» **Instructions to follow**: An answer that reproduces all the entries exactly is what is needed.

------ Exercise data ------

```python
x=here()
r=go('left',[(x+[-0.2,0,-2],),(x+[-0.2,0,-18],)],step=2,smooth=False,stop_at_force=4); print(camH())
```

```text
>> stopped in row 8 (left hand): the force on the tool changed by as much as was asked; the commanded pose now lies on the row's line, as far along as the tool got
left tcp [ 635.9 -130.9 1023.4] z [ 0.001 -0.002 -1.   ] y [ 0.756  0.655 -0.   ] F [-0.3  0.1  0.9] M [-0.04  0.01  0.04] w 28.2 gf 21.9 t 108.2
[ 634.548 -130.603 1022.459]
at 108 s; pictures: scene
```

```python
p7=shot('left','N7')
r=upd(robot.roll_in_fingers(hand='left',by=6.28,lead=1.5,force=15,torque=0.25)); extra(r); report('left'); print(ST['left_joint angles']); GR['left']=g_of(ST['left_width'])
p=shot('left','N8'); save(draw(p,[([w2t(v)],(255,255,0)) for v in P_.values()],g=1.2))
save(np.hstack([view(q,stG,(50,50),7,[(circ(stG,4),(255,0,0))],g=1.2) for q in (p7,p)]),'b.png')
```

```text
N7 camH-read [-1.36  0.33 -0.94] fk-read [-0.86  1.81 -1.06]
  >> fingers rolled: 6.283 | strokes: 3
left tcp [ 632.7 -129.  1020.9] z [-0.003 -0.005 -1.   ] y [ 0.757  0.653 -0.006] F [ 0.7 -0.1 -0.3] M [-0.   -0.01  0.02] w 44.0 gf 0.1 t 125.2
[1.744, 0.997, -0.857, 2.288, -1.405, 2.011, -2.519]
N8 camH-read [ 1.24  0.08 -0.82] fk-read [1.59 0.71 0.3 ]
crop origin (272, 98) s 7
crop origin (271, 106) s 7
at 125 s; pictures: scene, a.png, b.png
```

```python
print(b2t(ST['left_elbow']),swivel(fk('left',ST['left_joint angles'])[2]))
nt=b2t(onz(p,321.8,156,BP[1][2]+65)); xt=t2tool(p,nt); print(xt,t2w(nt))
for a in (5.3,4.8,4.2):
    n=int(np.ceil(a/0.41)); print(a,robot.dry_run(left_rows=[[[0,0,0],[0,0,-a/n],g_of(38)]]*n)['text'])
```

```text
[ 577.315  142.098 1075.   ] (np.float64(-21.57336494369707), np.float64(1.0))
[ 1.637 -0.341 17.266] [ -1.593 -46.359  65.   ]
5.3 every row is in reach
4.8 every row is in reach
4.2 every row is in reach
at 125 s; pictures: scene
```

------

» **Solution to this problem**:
```python
x=here()
r=go('left',[(x+[-0.2,0,-2],),(x+[-0.2,0,-18],)],step=2,smooth=False,stop_at_force=4); print(camH())
```

```text
>> stopped in row 8 (left hand): the force on the tool changed by as much as was asked; the commanded pose now lies on the row's line, as far along as the tool got
left tcp [ 635.9 -130.9 1023.4] z [ 0.001 -0.002 -1.   ] y [ 0.756  0.655 -0.   ] F [-0.3  0.1  0.9] M [-0.04  0.01  0.04] w 28.2 gf 21.9 t 108.2
[ 634.548 -130.603 1022.459]
at 108 s; pictures: scene
```

```python
p7=shot('left','N7')
r=upd(robot.roll_in_fingers(hand='left',by=6.28,lead=1.5,force=15,torque=0.25)); extra(r); report('left'); print(ST['left_joint angles']); GR['left']=g_of(ST['left_width'])
p=shot('left','N8'); save(draw(p,[([w2t(v)],(255,255,0)) for v in P_.values()],g=1.2))
save(np.hstack([view(q,stG,(50,50),7,[(circ(stG,4),(255,0,0))],g=1.2) for q in (p7,p)]),'b.png')
```

```text
N7 camH-read [-1.36  0.33 -0.94] fk-read [-0.86  1.81 -1.06]
  >> fingers rolled: 6.283 | strokes: 3
left tcp [ 632.7 -129.  1020.9] z [-0.003 -0.005 -1.   ] y [ 0.757  0.653 -0.006] F [ 0.7 -0.1 -0.3] M [-0.   -0.01  0.02] w 44.0 gf 0.1 t 125.2
[1.744, 0.997, -0.857, 2.288, -1.405, 2.011, -2.519]
N8 camH-read [ 1.24  0.08 -0.82] fk-read [1.59 0.71 0.3 ]
crop origin (272, 98) s 7
crop origin (271, 106) s 7
at 125 s; pictures: scene, a.png, b.png
```

```python
print(b2t(ST['left_elbow']),swivel(fk('left',ST['left_joint angles'])[2]))
nt=b2t(onz(p,321.8,156,BP[1][2]+65)); xt=t2tool(p,nt); print(xt,t2w(nt))
for a in (5.3,4.8,4.2):
    n=int(np.ceil(a/0.41)); print(a,robot.dry_run(left_rows=[[[0,0,0],[0,0,-a/n],g_of(38)]]*n)['text'])
```

```text
[ 577.315  142.098 1075.   ] (np.float64(-21.57336494369707), np.float64(1.0))
[ 1.637 -0.341 17.266] [ -1.593 -46.359  65.   ]
5.3 every row is in reach
4.8 every row is in reach
4.2 every row is in reach
at 125 s; pictures: scene
```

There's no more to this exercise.